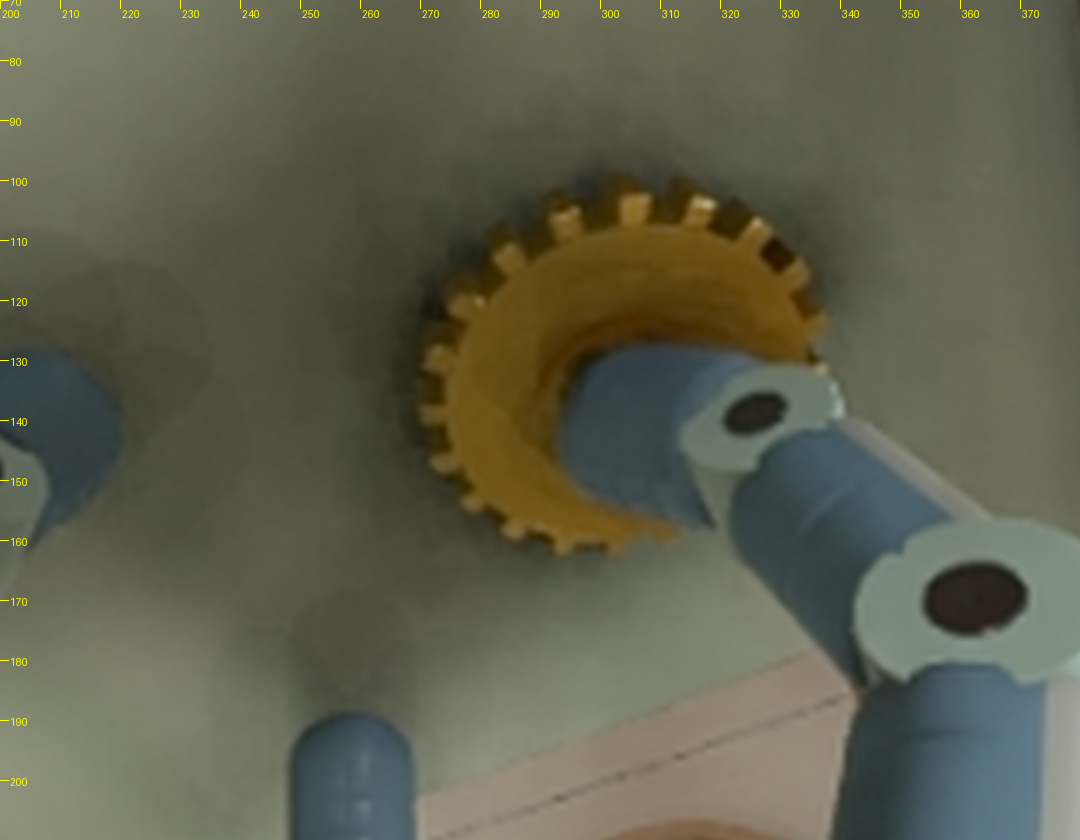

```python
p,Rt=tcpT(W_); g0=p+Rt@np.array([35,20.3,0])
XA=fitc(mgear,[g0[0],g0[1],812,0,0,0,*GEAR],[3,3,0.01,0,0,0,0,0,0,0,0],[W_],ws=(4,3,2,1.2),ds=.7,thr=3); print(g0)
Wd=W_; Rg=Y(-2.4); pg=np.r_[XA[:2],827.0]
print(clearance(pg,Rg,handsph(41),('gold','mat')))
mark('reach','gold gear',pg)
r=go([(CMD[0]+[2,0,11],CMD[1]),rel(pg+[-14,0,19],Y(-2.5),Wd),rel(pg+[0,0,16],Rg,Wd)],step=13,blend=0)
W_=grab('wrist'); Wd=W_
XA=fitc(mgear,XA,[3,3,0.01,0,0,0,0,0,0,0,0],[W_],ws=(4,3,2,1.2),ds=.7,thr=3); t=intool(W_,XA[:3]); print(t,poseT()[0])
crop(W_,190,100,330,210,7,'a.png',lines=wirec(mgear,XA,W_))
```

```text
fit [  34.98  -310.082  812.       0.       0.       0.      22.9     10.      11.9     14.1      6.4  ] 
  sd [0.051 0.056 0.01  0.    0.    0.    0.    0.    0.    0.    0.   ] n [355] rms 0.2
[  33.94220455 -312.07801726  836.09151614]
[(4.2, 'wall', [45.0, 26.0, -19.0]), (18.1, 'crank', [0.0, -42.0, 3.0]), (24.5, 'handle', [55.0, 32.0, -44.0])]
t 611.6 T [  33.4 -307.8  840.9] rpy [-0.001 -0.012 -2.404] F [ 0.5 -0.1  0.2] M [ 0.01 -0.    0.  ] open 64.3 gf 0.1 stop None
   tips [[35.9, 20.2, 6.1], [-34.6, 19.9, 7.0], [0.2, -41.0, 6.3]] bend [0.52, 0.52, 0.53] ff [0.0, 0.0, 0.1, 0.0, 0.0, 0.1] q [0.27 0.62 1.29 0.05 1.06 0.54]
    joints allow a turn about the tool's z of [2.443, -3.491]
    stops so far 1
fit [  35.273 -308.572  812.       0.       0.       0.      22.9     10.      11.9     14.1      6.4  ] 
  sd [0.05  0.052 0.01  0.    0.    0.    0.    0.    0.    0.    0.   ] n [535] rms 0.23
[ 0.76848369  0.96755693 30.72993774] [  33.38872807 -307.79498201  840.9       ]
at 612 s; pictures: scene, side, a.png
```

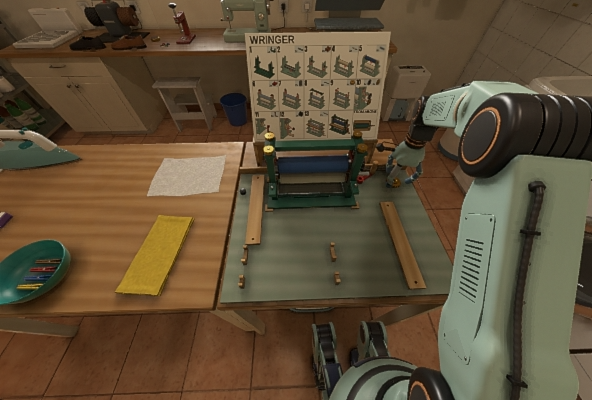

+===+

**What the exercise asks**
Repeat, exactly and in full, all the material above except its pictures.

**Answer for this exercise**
```python
p,Rt=tcpT(W_); g0=p+Rt@np.array([35,20.3,0])
XA=fitc(mgear,[g0[0],g0[1],812,0,0,0,*GEAR],[3,3,0.01,0,0,0,0,0,0,0,0],[W_],ws=(4,3,2,1.2),ds=.7,thr=3); print(g0)
Wd=W_; Rg=Y(-2.4); pg=np.r_[XA[:2],827.0]
print(clearance(pg,Rg,handsph(41),('gold','mat')))
mark('reach','gold gear',pg)
r=go([(CMD[0]+[2,0,11],CMD[1]),rel(pg+[-14,0,19],Y(-2.5),Wd),rel(pg+[0,0,16],Rg,Wd)],step=13,blend=0)
W_=grab('wrist'); Wd=W_
XA=fitc(mgear,XA,[3,3,0.01,0,0,0,0,0,0,0,0],[W_],ws=(4,3,2,1.2),ds=.7,thr=3); t=intool(W_,XA[:3]); print(t,poseT()[0])
crop(W_,190,100,330,210,7,'a.png',lines=wirec(mgear,XA,W_))
```

```text
fit [  34.98  -310.082  812.       0.       0.       0.      22.9     10.      11.9     14.1      6.4  ] 
  sd [0.051 0.056 0.01  0.    0.    0.    0.    0.    0.    0.    0.   ] n [355] rms 0.2
[  33.94220455 -312.07801726  836.09151614]
[(4.2, 'wall', [45.0, 26.0, -19.0]), (18.1, 'crank', [0.0, -42.0, 3.0]), (24.5, 'handle', [55.0, 32.0, -44.0])]
t 611.6 T [  33.4 -307.8  840.9] rpy [-0.001 -0.012 -2.404] F [ 0.5 -0.1  0.2] M [ 0.01 -0.    0.  ] open 64.3 gf 0.1 stop None
   tips [[35.9, 20.2, 6.1], [-34.6, 19.9, 7.0], [0.2, -41.0, 6.3]] bend [0.52, 0.52, 0.53] ff [0.0, 0.0, 0.1, 0.0, 0.0, 0.1] q [0.27 0.62 1.29 0.05 1.06 0.54]
    joints allow a turn about the tool's z of [2.443, -3.491]
    stops so far 1
fit [  35.273 -308.572  812.       0.       0.       0.      22.9     10.      11.9     14.1      6.4  ] 
  sd [0.05  0.052 0.01  0.    0.    0.    0.    0.    0.    0.    0.   ] n [535] rms 0.23
[ 0.76848369  0.96755693 30.72993774] [  33.38872807 -307.79498201  840.9       ]
at 612 s; pictures: scene, side, a.png
```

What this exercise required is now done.